A CUTTING edge manufacturing park is set to welcome an extra 175 jobs to Teesside from a new green energy project, according to a regeneration chief. 

The £55m Tees Advanced Manufacturing Park (Tees AMP), near Newport Bridge, was launched with money from Middlesbrough Council, the Tees Valley Combined Authority (TVCA), the SSI task force and private investment. 

The 27-acre site was made to become a cluster for technology manufacturing firms – and it is now understood about 80% of the buildings on the stretch have been let. 

Now a regeneration boss has revealed how an investment has been lined up for another part of the site.

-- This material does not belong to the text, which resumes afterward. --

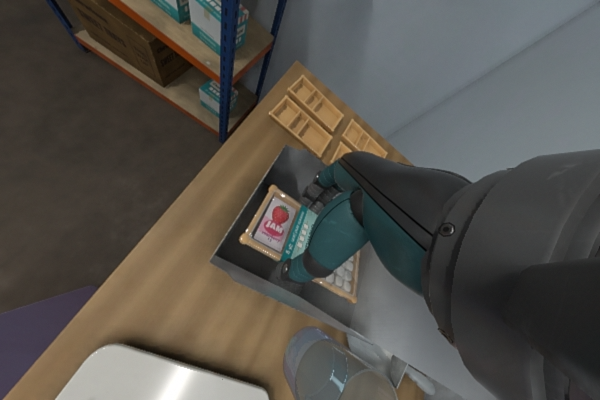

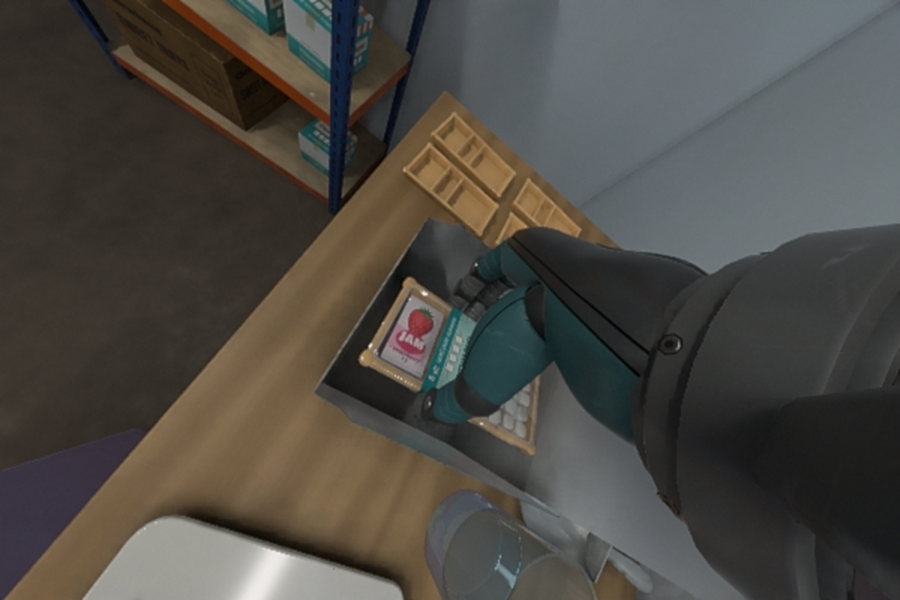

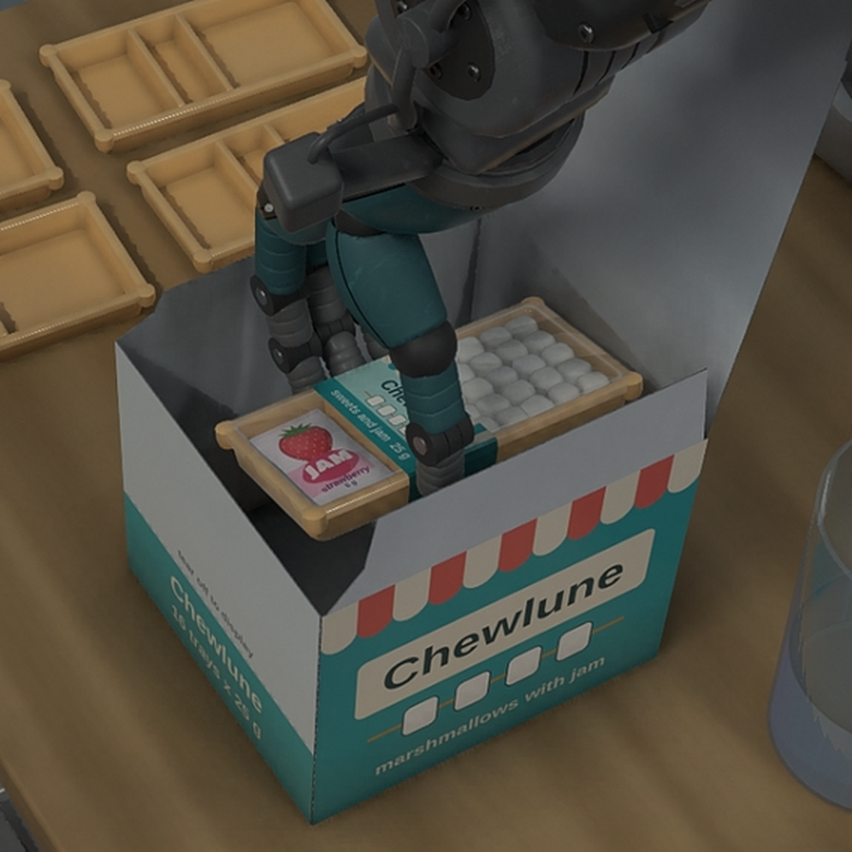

Middlesbrough Council leaders met behind closed doors on Tuesday to sign off an “urgent” and “time sensitive” item relating to Tees AMP.

No further details were released publicly as the virtual meeting was shifted into a private session due to “commercially sensitive” information.

Then on Wednesday, Richard Horniman, director of regeneration at the council, told an infrastructure scrutiny panel the authority was seeing “reasonably strong interest” in at least half of the site.

He also revealed an advanced manufacturing company had been signed onto the site earlier this week – with the firm starting its fit out next week. 

Mr Horniman added: “We’ve also got a proposed inward investment for the currently undeveloped part of the site which was approved at executive yesterday (Tuesday).

“That would potentially bring 175 jobs over the next couple of years as a relocation from down south in the green energy field.”

The aim of TeesAMP is to create 1,000 jobs on the 11-hectare site with buildings ranging in size from 3,000 sq ft to 30,000 sq ft.

The first phase of the project on the banks of the Tees promised 180,000 sq ft of industrial space and units, while “phase two” has lined up another 100,000 sq ft to be used on the site. 

A planned £8m extension to The Welding Institute (TWI) was unveiled at the former Newport Ironworks in October last year to offer specialist equipment and laboratory space for research. 

Broken down, funding for the Tees AMP project comes from £12.5m via Middlesbrough Council, £7.6m from the TVCA, £2.3m from the SSI Taskforce set up in the wake of the closure of Redcar steelworks with the rest from private investment.